The Royal Bank of Scotland is currently 70 per cent owned by the state having received significant funding from the Labour government. As a result the bank has been analysing its operations and looking for efficiencies, which results in cuts.
In January the bank announced that it was making 221 people redundant at its Dublin Technology Services Centre, which will close during 2010. The bank has also sold off its factoring division in Germany to GE Capital.
RBS has been examining ways to dilute the Asset Protection Scheme through share issues but doubtless still in shock over the stunning events of earlier in the year.
With roots dating back to the early 18th century, 2008 and 2009 arguably saw more turmoil than any other years in its history for the RBS, which has tended to use the shortened version of its name in the last few years in order to appeal to a global market.

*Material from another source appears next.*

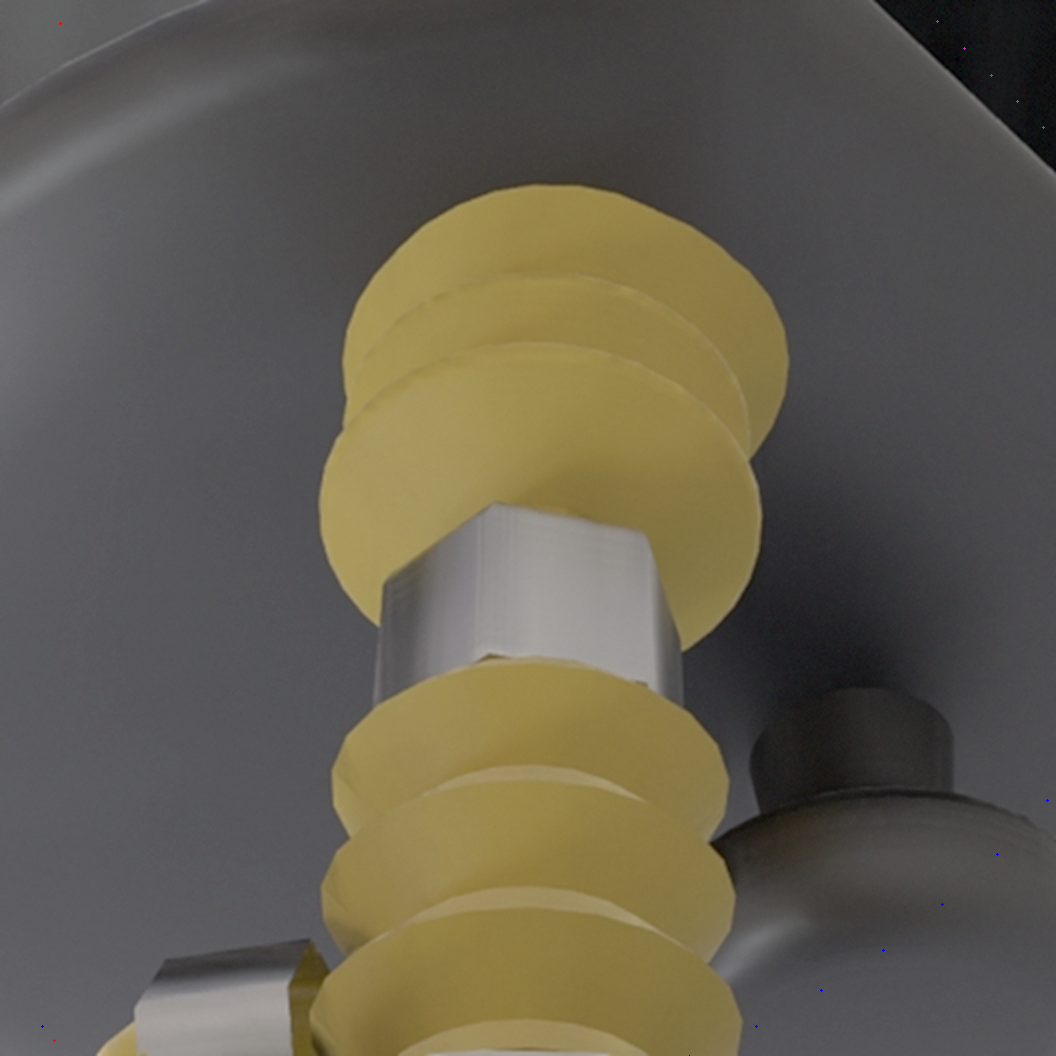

It was not as if RBS did not have enough on its plate, having just digested ABN Amro, the purchase that turned out to have been a disastrous error. The fallout, when it came, was brutal with massive losses and layoffs including a round of 2300 back-office positions in February. In May, RBS confirmed IT-specific job cuts of up to 700 positions.
However, with security and governance even more stark than ever, and with massive cost savings required, IT diligence has had to continue with ABN Amro manager of incident response and prevention Tom Roelofs saying there had been "enormous" challenges, including the security risks potentially coming from disgruntled staff.